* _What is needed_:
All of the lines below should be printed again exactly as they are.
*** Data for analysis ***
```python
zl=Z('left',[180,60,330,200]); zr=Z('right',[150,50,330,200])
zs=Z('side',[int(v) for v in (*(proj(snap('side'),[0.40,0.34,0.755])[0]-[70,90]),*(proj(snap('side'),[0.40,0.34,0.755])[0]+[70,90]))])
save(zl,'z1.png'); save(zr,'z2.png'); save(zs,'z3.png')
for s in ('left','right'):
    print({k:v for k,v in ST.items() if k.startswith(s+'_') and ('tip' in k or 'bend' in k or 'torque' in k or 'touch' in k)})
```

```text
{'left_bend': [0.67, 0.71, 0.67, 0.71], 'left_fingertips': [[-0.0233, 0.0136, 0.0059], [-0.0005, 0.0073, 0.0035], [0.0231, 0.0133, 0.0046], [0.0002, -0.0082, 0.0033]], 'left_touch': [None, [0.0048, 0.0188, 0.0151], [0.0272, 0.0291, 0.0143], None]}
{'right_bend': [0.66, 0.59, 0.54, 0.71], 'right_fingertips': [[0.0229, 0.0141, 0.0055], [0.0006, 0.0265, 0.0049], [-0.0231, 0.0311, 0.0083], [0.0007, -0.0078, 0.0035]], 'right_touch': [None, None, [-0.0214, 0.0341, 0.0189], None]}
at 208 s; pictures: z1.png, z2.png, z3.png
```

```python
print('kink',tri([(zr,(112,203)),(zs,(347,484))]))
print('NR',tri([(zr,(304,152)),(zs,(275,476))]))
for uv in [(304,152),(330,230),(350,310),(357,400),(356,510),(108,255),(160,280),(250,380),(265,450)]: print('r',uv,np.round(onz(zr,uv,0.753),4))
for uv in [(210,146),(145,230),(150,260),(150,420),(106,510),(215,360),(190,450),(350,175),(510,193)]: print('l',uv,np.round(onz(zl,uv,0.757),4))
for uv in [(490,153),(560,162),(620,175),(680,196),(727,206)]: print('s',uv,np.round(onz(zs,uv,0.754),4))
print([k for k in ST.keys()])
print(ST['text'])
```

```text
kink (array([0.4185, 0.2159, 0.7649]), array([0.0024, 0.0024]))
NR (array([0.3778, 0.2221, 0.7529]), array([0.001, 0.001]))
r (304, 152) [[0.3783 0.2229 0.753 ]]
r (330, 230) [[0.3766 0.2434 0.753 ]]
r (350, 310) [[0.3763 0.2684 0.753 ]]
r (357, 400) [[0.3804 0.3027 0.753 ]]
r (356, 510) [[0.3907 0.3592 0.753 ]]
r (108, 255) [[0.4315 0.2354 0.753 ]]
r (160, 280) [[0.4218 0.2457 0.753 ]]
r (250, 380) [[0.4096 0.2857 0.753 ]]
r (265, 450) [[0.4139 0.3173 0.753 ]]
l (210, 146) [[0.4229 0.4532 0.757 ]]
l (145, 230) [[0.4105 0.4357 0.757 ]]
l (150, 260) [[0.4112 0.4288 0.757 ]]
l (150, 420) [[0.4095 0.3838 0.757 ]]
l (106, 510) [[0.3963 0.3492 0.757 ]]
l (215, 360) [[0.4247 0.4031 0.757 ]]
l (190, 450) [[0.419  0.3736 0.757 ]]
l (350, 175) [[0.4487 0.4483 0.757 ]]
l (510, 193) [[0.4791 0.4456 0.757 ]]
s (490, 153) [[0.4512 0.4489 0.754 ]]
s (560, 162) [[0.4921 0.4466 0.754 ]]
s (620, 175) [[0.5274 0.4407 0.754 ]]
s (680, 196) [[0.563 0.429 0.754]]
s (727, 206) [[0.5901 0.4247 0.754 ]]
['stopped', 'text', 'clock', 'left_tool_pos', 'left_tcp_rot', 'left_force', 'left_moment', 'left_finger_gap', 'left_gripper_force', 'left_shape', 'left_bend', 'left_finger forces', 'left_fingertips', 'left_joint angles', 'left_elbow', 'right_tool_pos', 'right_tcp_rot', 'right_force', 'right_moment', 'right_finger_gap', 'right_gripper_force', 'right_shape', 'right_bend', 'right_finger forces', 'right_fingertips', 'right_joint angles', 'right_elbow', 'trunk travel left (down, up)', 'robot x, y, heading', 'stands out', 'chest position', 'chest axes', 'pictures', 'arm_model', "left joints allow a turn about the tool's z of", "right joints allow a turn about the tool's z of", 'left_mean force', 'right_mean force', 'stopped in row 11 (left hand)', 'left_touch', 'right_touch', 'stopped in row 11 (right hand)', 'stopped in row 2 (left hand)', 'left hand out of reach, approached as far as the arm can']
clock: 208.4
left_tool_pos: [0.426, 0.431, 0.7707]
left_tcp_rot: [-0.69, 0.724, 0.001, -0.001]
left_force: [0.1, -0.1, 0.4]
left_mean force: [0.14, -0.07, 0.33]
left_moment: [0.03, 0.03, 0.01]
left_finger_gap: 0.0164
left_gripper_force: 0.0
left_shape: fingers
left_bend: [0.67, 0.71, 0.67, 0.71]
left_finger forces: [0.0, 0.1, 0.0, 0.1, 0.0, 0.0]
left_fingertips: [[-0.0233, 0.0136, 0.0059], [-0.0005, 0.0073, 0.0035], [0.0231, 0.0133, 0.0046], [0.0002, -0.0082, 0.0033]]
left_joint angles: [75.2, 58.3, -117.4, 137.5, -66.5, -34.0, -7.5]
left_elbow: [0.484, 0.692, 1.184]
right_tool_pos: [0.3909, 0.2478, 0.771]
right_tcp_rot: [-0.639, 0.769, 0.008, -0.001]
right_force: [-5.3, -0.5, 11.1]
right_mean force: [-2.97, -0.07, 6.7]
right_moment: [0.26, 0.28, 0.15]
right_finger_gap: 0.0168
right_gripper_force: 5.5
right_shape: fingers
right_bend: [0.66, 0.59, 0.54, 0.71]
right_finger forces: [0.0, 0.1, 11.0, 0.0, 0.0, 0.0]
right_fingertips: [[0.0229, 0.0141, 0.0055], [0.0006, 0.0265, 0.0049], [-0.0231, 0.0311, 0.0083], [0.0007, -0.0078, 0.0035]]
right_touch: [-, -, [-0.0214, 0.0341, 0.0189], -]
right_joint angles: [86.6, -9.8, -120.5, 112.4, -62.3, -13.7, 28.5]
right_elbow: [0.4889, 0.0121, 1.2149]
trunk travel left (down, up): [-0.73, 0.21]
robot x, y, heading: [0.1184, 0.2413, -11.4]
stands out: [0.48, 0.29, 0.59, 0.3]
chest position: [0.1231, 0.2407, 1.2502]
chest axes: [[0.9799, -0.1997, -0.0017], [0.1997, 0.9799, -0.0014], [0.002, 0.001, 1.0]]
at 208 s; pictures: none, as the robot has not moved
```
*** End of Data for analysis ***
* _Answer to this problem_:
```python
zl=Z('left',[180,60,330,200]); zr=Z('right',[150,50,330,200])
zs=Z('side',[int(v) for v in (*(proj(snap('side'),[0.40,0.34,0.755])[0]-[70,90]),*(proj(snap('side'),[0.40,0.34,0.755])[0]+[70,90]))])
save(zl,'z1.png'); save(zr,'z2.png'); save(zs,'z3.png')
for s in ('left','right'):
    print({k:v for k,v in ST.items() if k.startswith(s+'_') and ('tip' in k or 'bend' in k or 'torque' in k or 'touch' in k)})
```

```text
{'left_bend': [0.67, 0.71, 0.67, 0.71], 'left_fingertips': [[-0.0233, 0.0136, 0.0059], [-0.0005, 0.0073, 0.0035], [0.0231, 0.0133, 0.0046], [0.0002, -0.0082, 0.0033]], 'left_touch': [None, [0.0048, 0.0188, 0.0151], [0.0272, 0.0291, 0.0143], None]}
{'right_bend': [0.66, 0.59, 0.54, 0.71], 'right_fingertips': [[0.0229, 0.0141, 0.0055], [0.0006, 0.0265, 0.0049], [-0.0231, 0.0311, 0.0083], [0.0007, -0.0078, 0.0035]], 'right_touch': [None, None, [-0.0214, 0.0341, 0.0189], None]}
at 208 s; pictures: z1.png, z2.png, z3.png
```

```python
print('kink',tri([(zr,(112,203)),(zs,(347,484))]))
print('NR',tri([(zr,(304,152)),(zs,(275,476))]))
for uv in [(304,152),(330,230),(350,310),(357,400),(356,510),(108,255),(160,280),(250,380),(265,450)]: print('r',uv,np.round(onz(zr,uv,0.753),4))
for uv in [(210,146),(145,230),(150,260),(150,420),(106,510),(215,360),(190,450),(350,175),(510,193)]: print('l',uv,np.round(onz(zl,uv,0.757),4))
for uv in [(490,153),(560,162),(620,175),(680,196),(727,206)]: print('s',uv,np.round(onz(zs,uv,0.754),4))
print([k for k in ST.keys()])
print(ST['text'])
```

```text
kink (array([0.4185, 0.2159, 0.7649]), array([0.0024, 0.0024]))
NR (array([0.3778, 0.2221, 0.7529]), array([0.001, 0.001]))
r (304, 152) [[0.3783 0.2229 0.753 ]]
r (330, 230) [[0.3766 0.2434 0.753 ]]
r (350, 310) [[0.3763 0.2684 0.753 ]]
r (357, 400) [[0.3804 0.3027 0.753 ]]
r (356, 510) [[0.3907 0.3592 0.753 ]]
r (108, 255) [[0.4315 0.2354 0.753 ]]
r (160, 280) [[0.4218 0.2457 0.753 ]]
r (250, 380) [[0.4096 0.2857 0.753 ]]
r (265, 450) [[0.4139 0.3173 0.753 ]]
l (210, 146) [[0.4229 0.4532 0.757 ]]
l (145, 230) [[0.4105 0.4357 0.757 ]]
l (150, 260) [[0.4112 0.4288 0.757 ]]
l (150, 420) [[0.4095 0.3838 0.757 ]]
l (106, 510) [[0.3963 0.3492 0.757 ]]
l (215, 360) [[0.4247 0.4031 0.757 ]]
l (190, 450) [[0.419  0.3736 0.757 ]]
l (350, 175) [[0.4487 0.4483 0.757 ]]
l (510, 193) [[0.4791 0.4456 0.757 ]]
s (490, 153) [[0.4512 0.4489 0.754 ]]
s (560, 162) [[0.4921 0.4466 0.754 ]]
s (620, 175) [[0.5274 0.4407 0.754 ]]
s (680, 196) [[0.563 0.429 0.754]]
s (727, 206) [[0.5901 0.4247 0.754 ]]
['stopped', 'text', 'clock', 'left_tool_pos', 'left_tcp_rot', 'left_force', 'left_moment', 'left_finger_gap', 'left_gripper_force', 'left_shape', 'left_bend', 'left_finger forces', 'left_fingertips', 'left_joint angles', 'left_elbow', 'right_tool_pos', 'right_tcp_rot', 'right_force', 'right_moment', 'right_finger_gap', 'right_gripper_force', 'right_shape', 'right_bend', 'right_finger forces', 'right_fingertips', 'right_joint angles', 'right_elbow', 'trunk travel left (down, up)', 'robot x, y, heading', 'stands out', 'chest position', 'chest axes', 'pictures', 'arm_model', "left joints allow a turn about the tool's z of", "right joints allow a turn about the tool's z of", 'left_mean force', 'right_mean force', 'stopped in row 11 (left hand)', 'left_touch', 'right_touch', 'stopped in row 11 (right hand)', 'stopped in row 2 (left hand)', 'left hand out of reach, approached as far as the arm can']
clock: 208.4
left_tool_pos: [0.426, 0.431, 0.7707]
left_tcp_rot: [-0.69, 0.724, 0.001, -0.001]
left_force: [0.1, -0.1, 0.4]
left_mean force: [0.14, -0.07, 0.33]
left_moment: [0.03, 0.03, 0.01]
left_finger_gap: 0.0164
left_gripper_force: 0.0
left_shape: fingers
left_bend: [0.67, 0.71, 0.67, 0.71]
left_finger forces: [0.0, 0.1, 0.0, 0.1, 0.0, 0.0]
left_fingertips: [[-0.0233, 0.0136, 0.0059], [-0.0005, 0.0073, 0.0035], [0.0231, 0.0133, 0.0046], [0.0002, -0.0082, 0.0033]]
left_joint angles: [75.2, 58.3, -117.4, 137.5, -66.5, -34.0, -7.5]
left_elbow: [0.484, 0.692, 1.184]
right_tool_pos: [0.3909, 0.2478, 0.771]
right_tcp_rot: [-0.639, 0.769, 0.008, -0.001]
right_force: [-5.3, -0.5, 11.1]
right_mean force: [-2.97, -0.07, 6.7]
right_moment: [0.26, 0.28, 0.15]
right_finger_gap: 0.0168
right_gripper_force: 5.5
right_shape: fingers
right_bend: [0.66, 0.59, 0.54, 0.71]
right_finger forces: [0.0, 0.1, 11.0, 0.0, 0.0, 0.0]
right_fingertips: [[0.0229, 0.0141, 0.0055], [0.0006, 0.0265, 0.0049], [-0.0231, 0.0311, 0.0083], [0.0007, -0.0078, 0.0035]]
right_touch: [-, -, [-0.0214, 0.0341, 0.0189], -]
right_joint angles: [86.6, -9.8, -120.5, 112.4, -62.3, -13.7, 28.5]
right_elbow: [0.4889, 0.0121, 1.2149]
trunk travel left (down, up): [-0.73, 0.21]
robot x, y, heading: [0.1184, 0.2413, -11.4]
stands out: [0.48, 0.29, 0.59, 0.3]
chest position: [0.1231, 0.2407, 1.2502]
chest axes: [[0.9799, -0.1997, -0.0017], [0.1997, 0.9799, -0.0014], [0.002, 0.001, 1.0]]
at 208 s; pictures: none, as the robot has not moved
```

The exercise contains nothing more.